At 10:08 AM, Blogger efsully said...

I don't dispute the numbers you cite or the virtue of what Newsom is trying to do with these various programs. But I can tell you for a fact that to the average San Francisco residents, these statistics fall on deaf ears in that same gauntlet on abusive panhandlers and nasty bums that we had to go through four years ago are still there or have been replaced by new vagrants. And therein lies the problem. It won't matter how much we spend or how many programs Newsom touts as long as we keep importing new vagrants to replace the one we get off the street. Whichever politician addresses THAT problem will be the one I support for mayor next time.

 
At 10:38 AM, Blogger Rob Anderson said...

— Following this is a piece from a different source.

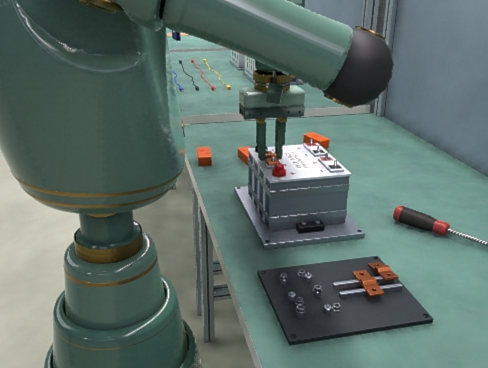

I mostly agree with what you say, that it's not "the same gauntlet" of panhandlers and derelicts that we saw four years ago. The problem is we can't seal our borders, and new would-be vagrants arrive here every day. What Newsom and the city need to do is continue to roust people trying to live in Golden Gate Park and ramp up a more aggressive outreach to get these folks off our streets. The city needs to remake its image from that of a jurisdiction that's a soft touch for vagrants and street people to one that actively discourages this kind of immigration. Even if Mayor Newsom undertakes this image overhaul---and I doubt that he has the heart for it---the Board of Supervisors, the Coalition on Homelessness, the Bay Guardian, etc., will continue to resist. The reigning mythology here in Progressive Land is that homelessness is about poor people and housing. We need to continue to present a more realistic picture of what homelessness really represents in SF: the constant influx of a population of drug abusers and the mentally ill that finds our city a welcoming environment. I posted these numbers to show, first, that the Newsom administration has been rather aggressive since Care Not Cash in changing previous city policy that actually enabled the homeless to continue a derelict way of life at the city's expense.

The second phase of my/our argument has to be that the kind of homelessness we are now seeing in SF really has little to do with poverty and/or housing. It's about drug and alcohol abuse and those who want to maintain a derelict way of life at the city's expense.